In fact, the Myers-Briggs website even states that the test should not be used in recruitment! If your organisation has used this psychometric test in the past, it might be time to look for an alternative.
Also included in this list due to the ubiquity of this psychometric test, DiSC assessments are another popular form of personality tests often used in recruitment. This test is based on the theories of William Moulton Marston. Similarly to the Myers-Briggs test, the DiSC assessment organises a candidate's personality traits into 4 behavioural styles: Dominance, Influence, Steadiness, and Compliance. You may find that different test providers will sometimes swap out different terms (eg. Support instead of Steadiness) but they all follow the same DiSC framework.
The DiSC Assessment requires candidates to answer a string of questions, after which they will receive a comprehensive report with their DiSC profile. This report will identify what their most dominant behavioural style is out of the 4, while also breaking down how present the other styles are within their personality as well.
While DiSC assessments are certainly better suited to the recruitment process than Myers-Briggs, these nonetheless have their own particular shortcomings. One of the biggest issues with DiSC is that the names of the different personality profiles may unfortunately introduce more bias into the hiring process. For example, when hiring for a leadership role, a recruiter may subconsciously assume that a person with the Dominant personality type will be better for the role, even if in reality they are not the most suited to the job.
For this reason, we prefer the Character DNA test, a personality assessment that categorises people into four easy-to-remember colours: Red, Yellow, Green, and Blue. While these are memorable and useful in a recruitment setting, they also avoid the potential bias that DiSC can introduce or the unnecessary complexity and overly personal nature of Myers-Briggs.
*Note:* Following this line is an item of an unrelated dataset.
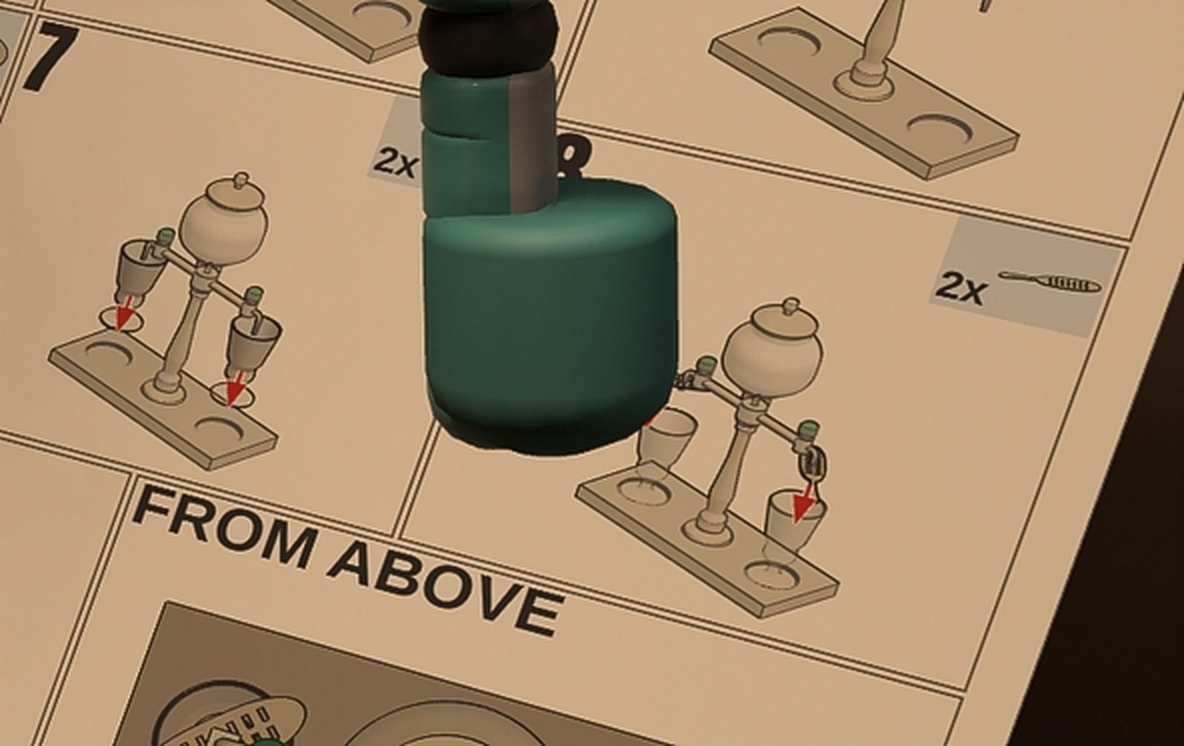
There are even versions of the Character DNA test that specifically look at the way a candidate's personality style is likely to contribute to their performance as a team manager or remote worker!
Psychometric testing has increasingly become a popular method to help recruiters make the best hiring decisions. This testing helps reduce bias, streamlines the recruitment process, and ensures all hires are a great fit for your company culture. By implementing psychometric tests, we guarantee you'll see a happier and more productive workforce.